I'm using Google fonts in a responsive site like:
<link href='http://fonts.googleapis.com/css?family=Bangers' rel='stylesheet' type='text/css'>
However I only want to use this font when the screen is wider than 1024.
Is it possible to only link it if the screen is wider than 1024 and how?
Update: I can usee #media queries to keep the font from being displayed. What I want is for mobile devices to not have to download the font file.
Yes:
<link href='http://fonts.googleapis.com/css?Bangers'
rel='stylesheet'
media='screen and (min-width: 1024px)'
type='text/css'>
You can use media queries inside you CSS as well. That way you don't need to have multiple stylesheets for different screen sizes. The download size will be bigger (the whole file is downloaded), but is saves on the number of requests, so often it's still more efficient.

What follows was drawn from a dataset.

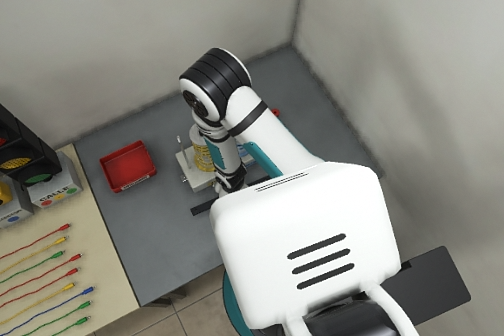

I tested this using this fiddle. In my (Chrome, desktop) browser, it does still download the CSS file, but it doesn't download the fonts it refers to. The actual fonts are in separate files. Only when I decrease min-width from 5000px to 500px it actually downloads the fonts as well.
Technically it wouldn't need to download the CSS file, but maybe it wants to have it just in case, after all the CSS file could contain other styles that are important to have when the screen size suddenly changes (rotation of device, maximation of browser window, etc). For a font it's usually not a problem if it takes a second to download, but visibility of elements, colors, sizes should be present immediately, so that might be a good reason to download the CSS files.
Still, whether or not the fonts are downloaded immediately depends on the optimization features of the browser. Chrome seems to be at least half-smart. Other browsers may make similar decisions. Personally I wouldn't bother to do a lot a scripting to prevent the font CSS files to be downloaded. They won't cause that much overhead (unless you have many fonts, defined in different CSS files, but that indicates poor design too).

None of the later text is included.